The flight to Mexico was long after which we had to take a boat to the Island. I watched my siblings sleep but sleep did not come easy to me. It hasn't for a long time. Usually it was because I lay waiting for Ocella to come for me but that night I had Astrid's words ringing in my ears. My mind was tormenting me. I should have waited. A few more days and Godric would have come and we would have never known the sadist. Al would not be as scarred as he was and Pam would not be as cold and I would be so broken and empty. I did all of this to us for nothing.

On the island Al seemed happy. He would spend hours by the beach building intricate sand castles. He also bought a sombrero that had to be five sizes too big for his tiny head and wore it every day. I think it made him feel safer from the rest of the world. It was the most idiotic looking thing I had ever seen.

"We have to move on" Pam told me one night.
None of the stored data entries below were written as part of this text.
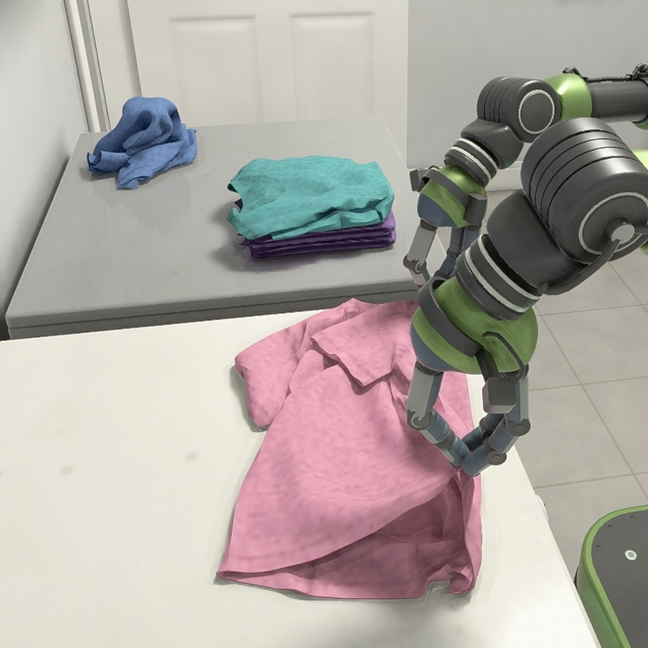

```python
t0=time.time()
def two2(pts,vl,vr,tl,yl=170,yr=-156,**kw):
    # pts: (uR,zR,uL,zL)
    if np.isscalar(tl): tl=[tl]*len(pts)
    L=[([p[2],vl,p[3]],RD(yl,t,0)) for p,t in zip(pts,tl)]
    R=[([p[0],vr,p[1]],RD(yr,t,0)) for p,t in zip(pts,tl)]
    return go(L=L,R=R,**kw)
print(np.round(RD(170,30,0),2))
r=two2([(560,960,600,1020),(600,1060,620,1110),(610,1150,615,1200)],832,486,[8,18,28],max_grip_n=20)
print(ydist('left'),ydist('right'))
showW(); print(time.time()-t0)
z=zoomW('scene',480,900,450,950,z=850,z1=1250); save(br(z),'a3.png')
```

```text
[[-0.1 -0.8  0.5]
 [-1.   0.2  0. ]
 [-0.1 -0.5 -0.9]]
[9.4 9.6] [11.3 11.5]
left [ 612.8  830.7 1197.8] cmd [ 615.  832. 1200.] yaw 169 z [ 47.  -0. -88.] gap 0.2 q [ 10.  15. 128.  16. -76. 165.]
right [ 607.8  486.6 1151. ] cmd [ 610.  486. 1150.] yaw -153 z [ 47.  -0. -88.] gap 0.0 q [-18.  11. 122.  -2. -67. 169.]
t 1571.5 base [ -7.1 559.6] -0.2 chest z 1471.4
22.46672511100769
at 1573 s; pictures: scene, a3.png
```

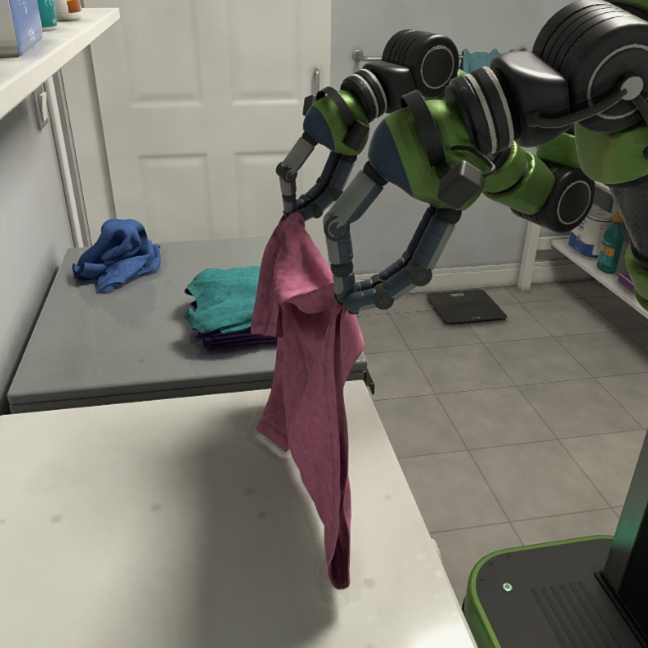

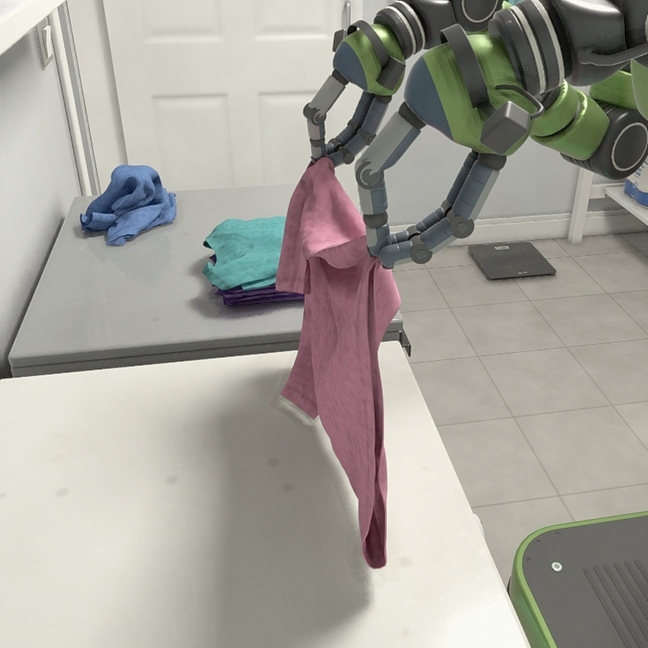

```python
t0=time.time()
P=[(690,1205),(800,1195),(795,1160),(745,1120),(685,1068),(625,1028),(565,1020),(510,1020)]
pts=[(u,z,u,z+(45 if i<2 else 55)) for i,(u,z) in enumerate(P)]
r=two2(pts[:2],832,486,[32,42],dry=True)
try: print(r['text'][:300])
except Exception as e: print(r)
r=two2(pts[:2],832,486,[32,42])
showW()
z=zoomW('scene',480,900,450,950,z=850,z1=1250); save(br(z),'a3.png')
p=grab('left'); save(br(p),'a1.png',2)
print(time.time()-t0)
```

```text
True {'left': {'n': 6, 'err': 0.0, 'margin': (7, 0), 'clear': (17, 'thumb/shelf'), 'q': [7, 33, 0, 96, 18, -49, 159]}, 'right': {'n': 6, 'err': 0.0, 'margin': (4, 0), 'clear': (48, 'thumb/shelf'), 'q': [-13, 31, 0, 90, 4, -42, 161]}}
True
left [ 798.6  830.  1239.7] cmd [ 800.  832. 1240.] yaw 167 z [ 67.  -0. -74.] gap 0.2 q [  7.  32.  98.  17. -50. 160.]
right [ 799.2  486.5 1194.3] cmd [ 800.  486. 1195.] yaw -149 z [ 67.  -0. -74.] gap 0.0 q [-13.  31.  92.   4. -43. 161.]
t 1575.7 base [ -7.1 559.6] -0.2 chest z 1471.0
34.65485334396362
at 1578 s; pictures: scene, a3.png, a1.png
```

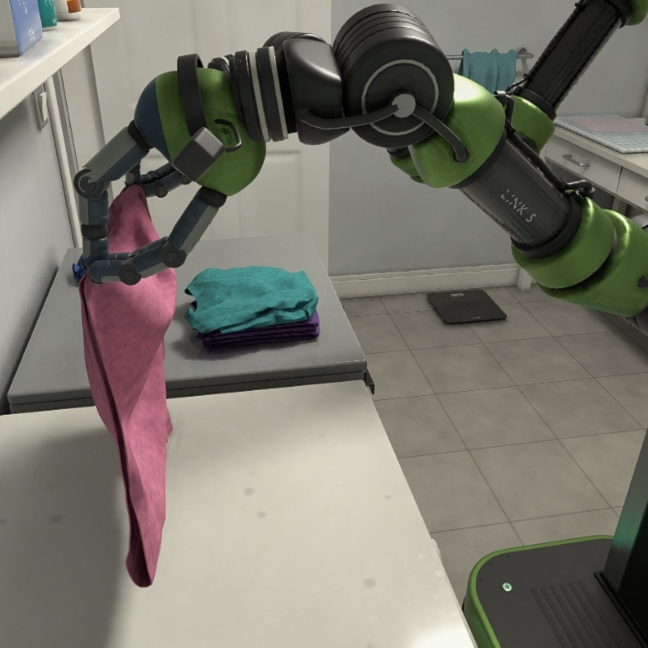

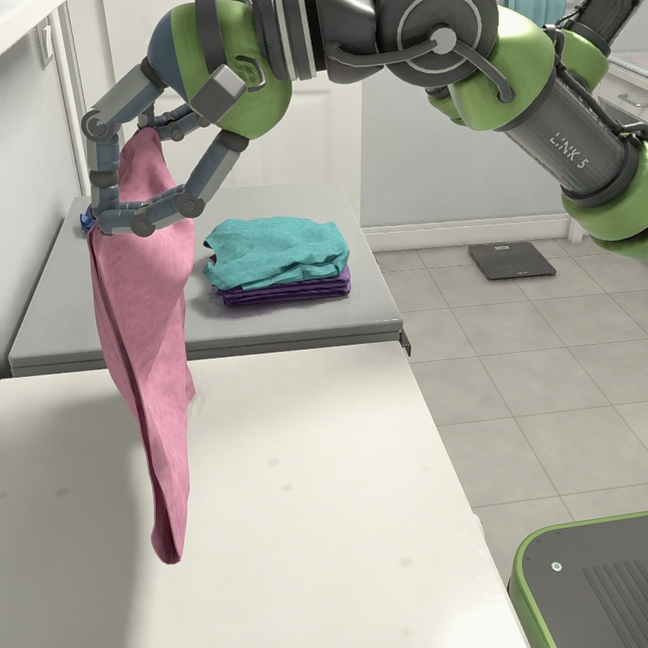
I didn't want to admit what I already knew but we have been on this island for almost two months. Godric was gone and Astrid couldn't get him the message or he no means to get to us-a prospect I hadn't thought of.

Pam was right. It was dangerous to stay here like this. In a place so small if someone was looking for us we would be easily found. It was time to move on. All I had was hope; wild and reckless but it was all I had to cling to. Before we checked out our little villa I left a note at the main lobby for Godric. It was just as vague as the last one. Only he would be able to make sense of it. It would just seem like a heartfelt note. In fact I was just repeating his words from postcards and the destination was the exact image that had been on the post card. I hoped to God he had a good memory.